Two Securities and Exchange Commission officials went toe to toe Tuesday on whether the agency’s advice-standards package waters down the fiduciary standard for investment advisors.
During an oversight hearing held by the House Financial Services Committee — in which the chairman and commissioners were present — Rep. Carolyn Maloney, D-N.Y, probed Commissioner Robert Jackson, a Democrat, on whether he believes the reinterpretation of the Investment Advisers Act of 1940, which was passed along with Reg BI, “weakens the advisor fiduciary standard and increases risks for retail investors.”
Jackson responded that he dissented on June 5 to passing the four-pronged advice-standards package.
“The reason is very straightforward: My own view is that the law in the United States should be clear, that when there’s a conflict between an ordinary American investor and their financial advisor, the investor comes first,” Jackson said. “I think we should be unambiguous in all that we do in our work. And the rules that we adopted, including the interpretation you just mentioned, had instead a muddled standard that has to do with a balance between the various interests.”
Maloney then asked: “How do we correct this?”
Jackson responded that Section 913 of the Dodd-Frank Act allows the SEC “to set a uniform and strong standard with respect to investment advice in this country. I continue to think that’s an approach that we should give more consideration to.”
Jackson said he looks forward to seeing “how the package we’ve adopted plays out in the marketplace and whether we actually need to be much stronger in this area.”
Chairman Jay Clayton defended the agency’s Regulation Best Interest and its accompanying advisor standards during a question-and-answer session with Rep. Bill Huizenga, R-Mich.
“One of my colleagues said that you watered down the fiduciary duty as you moved this [advice-standards] package forward. Is that true?” Huizenga asked Clayton.
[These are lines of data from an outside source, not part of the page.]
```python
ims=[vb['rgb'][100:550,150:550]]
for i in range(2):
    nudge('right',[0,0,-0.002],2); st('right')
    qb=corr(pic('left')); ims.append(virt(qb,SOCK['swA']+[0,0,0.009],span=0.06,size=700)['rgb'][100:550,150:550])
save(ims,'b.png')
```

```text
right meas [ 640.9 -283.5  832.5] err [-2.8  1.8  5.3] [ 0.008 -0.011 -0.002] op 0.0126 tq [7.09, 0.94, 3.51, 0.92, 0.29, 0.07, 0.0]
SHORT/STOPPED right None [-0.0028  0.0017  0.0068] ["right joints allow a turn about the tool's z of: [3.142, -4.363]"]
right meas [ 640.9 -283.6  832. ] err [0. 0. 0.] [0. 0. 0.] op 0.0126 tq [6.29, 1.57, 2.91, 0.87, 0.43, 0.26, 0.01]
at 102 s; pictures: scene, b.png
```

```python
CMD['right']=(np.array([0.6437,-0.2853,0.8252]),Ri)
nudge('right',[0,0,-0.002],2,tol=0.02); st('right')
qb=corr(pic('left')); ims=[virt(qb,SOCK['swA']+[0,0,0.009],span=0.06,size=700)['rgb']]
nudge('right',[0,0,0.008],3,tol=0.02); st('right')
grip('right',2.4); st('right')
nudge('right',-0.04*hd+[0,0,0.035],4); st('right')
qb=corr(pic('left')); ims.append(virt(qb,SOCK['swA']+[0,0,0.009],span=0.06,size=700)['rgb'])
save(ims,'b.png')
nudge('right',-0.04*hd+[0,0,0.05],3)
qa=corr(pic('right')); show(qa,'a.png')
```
“No. It’s not true,” Clayton responded. “On Regulation Best Interest, the obligations broker-dealers owe their retail clients — they have an overarching obligation that they can’t put their interests ahead of the clients.’ We have a clear disclosure obligation — they have to say how they make their money. We have a clear care obligation — you have to know your client. We have a conflict mitigation obligation.”